Now, Novichok agents are shaping up as a potential area of comity. The Canadian-Dutch-U.S. proposal targets two broad groups of Novichoks, one of which includes A-234. The Russian proposal covers the same compounds and adds a third group of Novichoks and two families of carbamates. The United States studied carbamates, which also inhibit acetlycholinesterase, as potential weapons during the Cold War; some carbamates are reportedly twice as toxic as VX, note Koblentz and Stefano Costanzi, a nonproliferation expert at American University in Washington, D.C., in a review in the current issue of The Nonproliferation Review. (There are many less toxic carbamates as well, some of them in use as insecticides or drugs.)
Russia initially opposed the three-nation proposal to bring the Novichoks under the CWC, arguing it was scientifically “substandard” and politically motivated. But after months of wrangling, the sides have resolved their differences. In a sign of the new openness, the U.S. Department of Commerce in August published a description of both the Novichok agents and the carbamates that the two proposals would cover in the Federal Register—including structural information.
If nations approve the Schedule 1 listings next month, CWC negotiators could then choose to puzzle out which precursor ingredients to cite on other treaty schedules. “It’s complicated,” Costanzi says. “There could be many precursors, and it will be difficult to find an optimal solution that minimizes the risk of chemical proliferation without hindering legitimate industrial uses or revealing synthetic pathways for the preparation of Novichoks.” But that task will be well worth the trouble. “It’s not like Novichoks are relics of the past,” Koblentz says. “These are weapons that are still killing people.”

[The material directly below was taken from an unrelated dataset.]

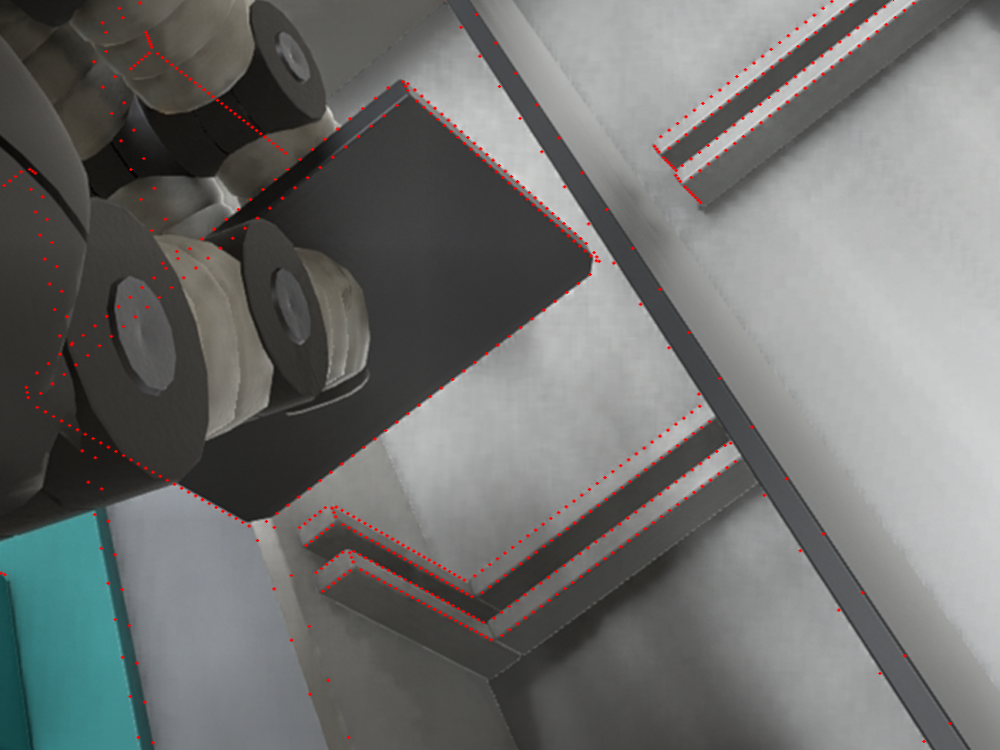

Other agenda items at next month’s treaty meeting are far more contentious. Russia and Syria are expected to denounce the work of an OPCW panel tracing the origins of chemical weapons used in Syria’s civil war and identifying the parties that used them. And Russia and its allies are likely to continue to resist efforts to eliminate a treaty provision permitting use of aerosolized incapacitants for domestic law enforcement. Russia exploited that loophole in 2002, when it pumped two powerful opioids, remifentanil and carfentanil, into a theater in Moscow to subdue armed terrorists—killing scores of hostages along with the terrorists.